Au-delà des discours officiels, la crédibilité de la plateforme repose désormais sur une question de fond : la transparence. Si W Social arbore fièrement le slogan « Trust Your Feed » (Ndlr : faites confiance à votre flux) pour séduire les utilisateurs, cette promesse de confiance ne pourra survivre à l’épreuve du temps si elle reste un simple argument marketing. La transparence technique (passant par un accès ouvert au code source et une architecture auditable) est la condition sine qua non pour transformer cette ambition en une réalité durable, et non en une vitrine opaque.

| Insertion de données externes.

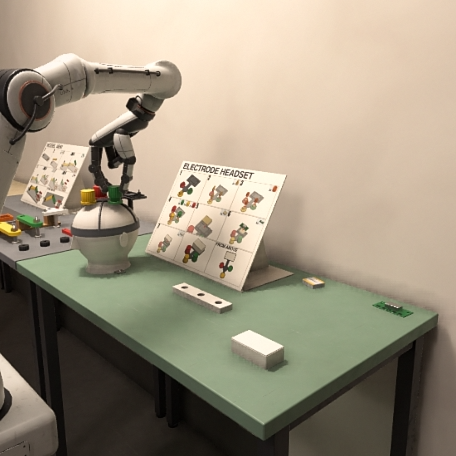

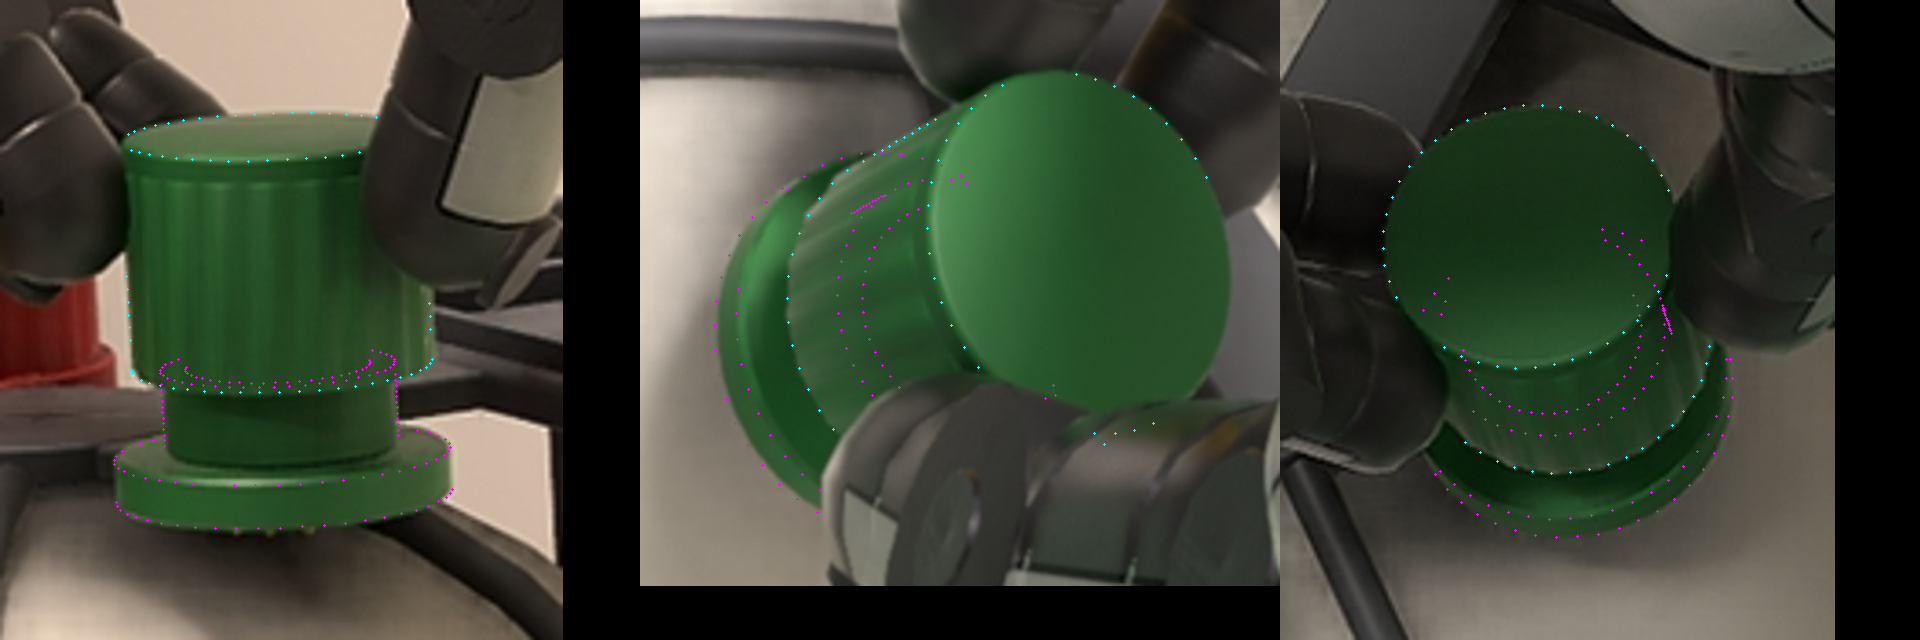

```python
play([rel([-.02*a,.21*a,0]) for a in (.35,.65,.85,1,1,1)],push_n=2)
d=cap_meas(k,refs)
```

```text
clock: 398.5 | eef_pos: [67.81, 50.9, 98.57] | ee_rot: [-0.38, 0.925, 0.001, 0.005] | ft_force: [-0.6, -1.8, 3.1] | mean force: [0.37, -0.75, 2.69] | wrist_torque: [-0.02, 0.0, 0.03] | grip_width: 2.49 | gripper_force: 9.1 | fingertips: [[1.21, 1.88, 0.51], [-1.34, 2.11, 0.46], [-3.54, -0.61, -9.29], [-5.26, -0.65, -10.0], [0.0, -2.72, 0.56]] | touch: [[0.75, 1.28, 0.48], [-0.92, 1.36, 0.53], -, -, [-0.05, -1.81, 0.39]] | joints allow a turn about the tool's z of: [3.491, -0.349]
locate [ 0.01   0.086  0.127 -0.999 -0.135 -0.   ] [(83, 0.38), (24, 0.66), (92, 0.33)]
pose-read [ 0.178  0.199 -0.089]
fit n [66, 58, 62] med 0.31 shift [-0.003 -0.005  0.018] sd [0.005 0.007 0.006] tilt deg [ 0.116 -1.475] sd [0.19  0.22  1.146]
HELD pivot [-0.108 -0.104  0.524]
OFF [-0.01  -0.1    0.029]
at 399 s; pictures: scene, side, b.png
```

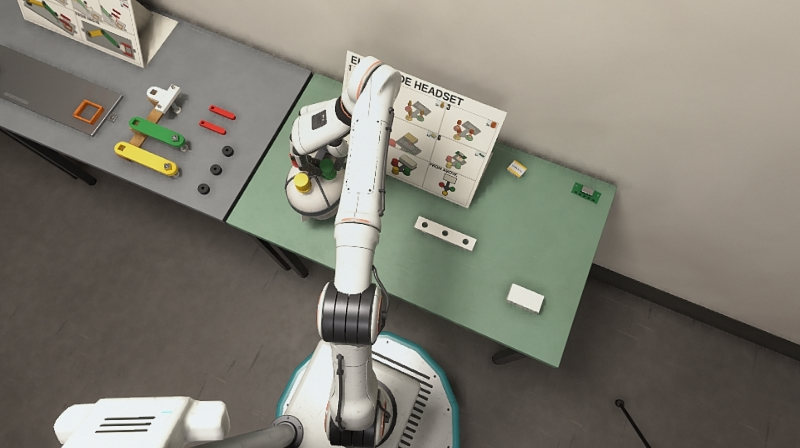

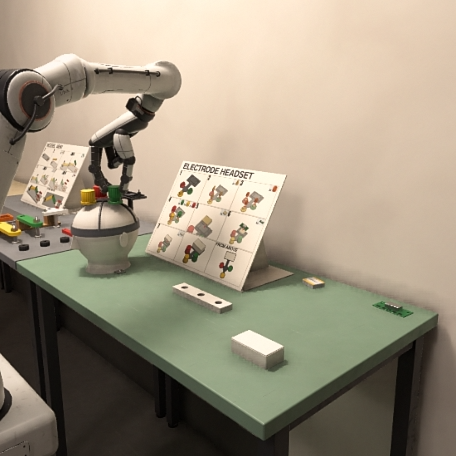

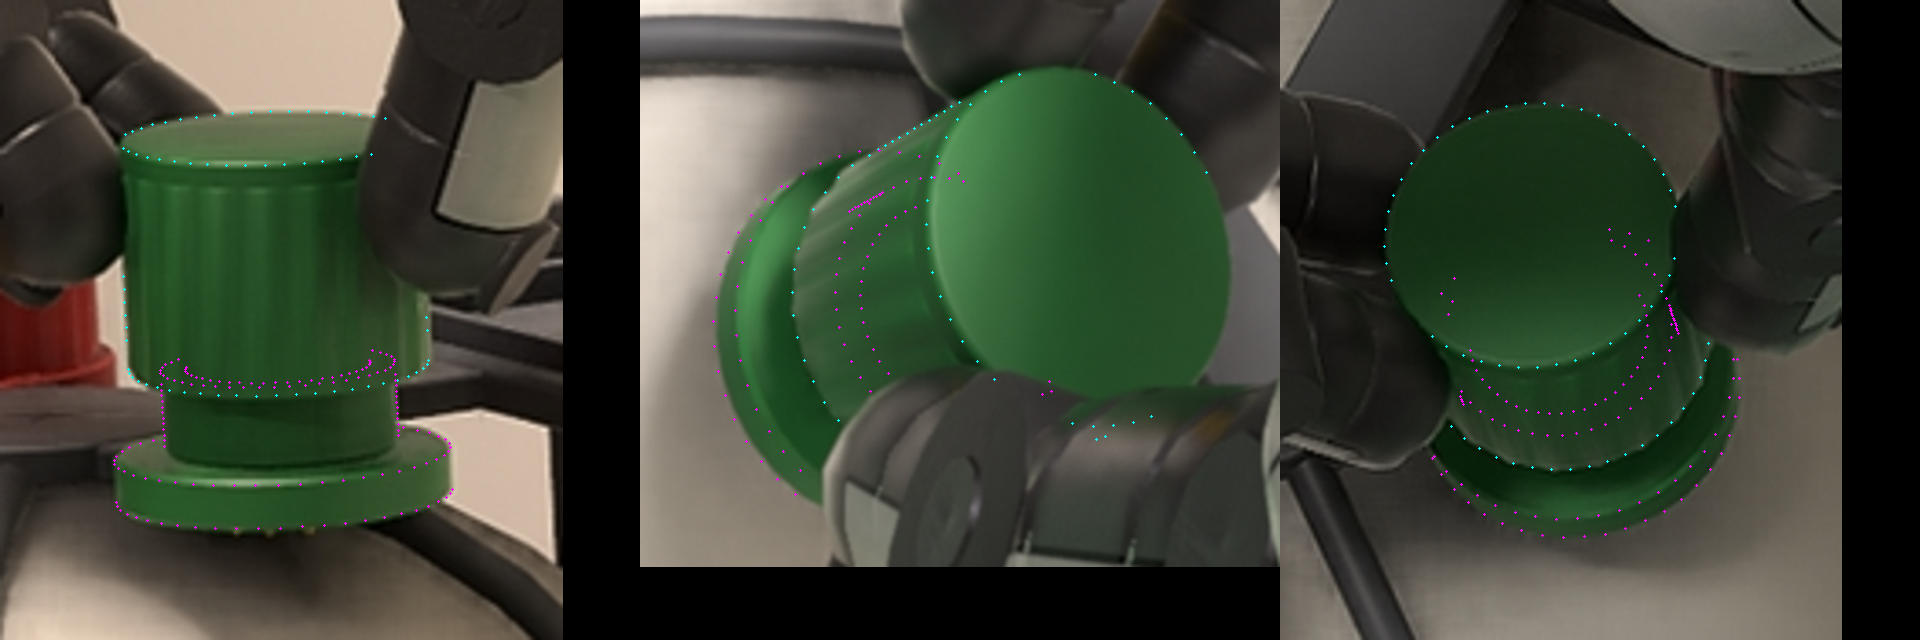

Pour que le réseau puisse réellement incarner l’alternative souveraine tant espérée, il devra démontrer, par des actes concrets et une ouverture totale, que sa promesse de confiance n’est pas qu’un voile posé sur une structure fermée.
La bonne nouvelle ? L’Europe se réveille (et il est temps)
Ne boudons tout de même pas notre plaisir. Après eYou le mois dernier, et l’arrivée de Mu il y a quelques jours développé par Eurosky, les initiatives ne manquent pas pour relancer le débat de la souveraineté des échanges en ligne.
Et dire que le lancement de W Social s’inscrit dans un contexte où Bluesky semble confirmer que la tendance n’est plus à créer un clone de X, mais à rassembler les utilisateurs autour de communautés d’intérêt… à la Reddit. Dans le domaine, à l’image de Mastodon, le protocole AT a une belle carte à jouer face aux géants américains, celle de l’interopérabilité, de l’ouverture et… de la portabilité des données. Bref, d’une certaine idée de la… liberté.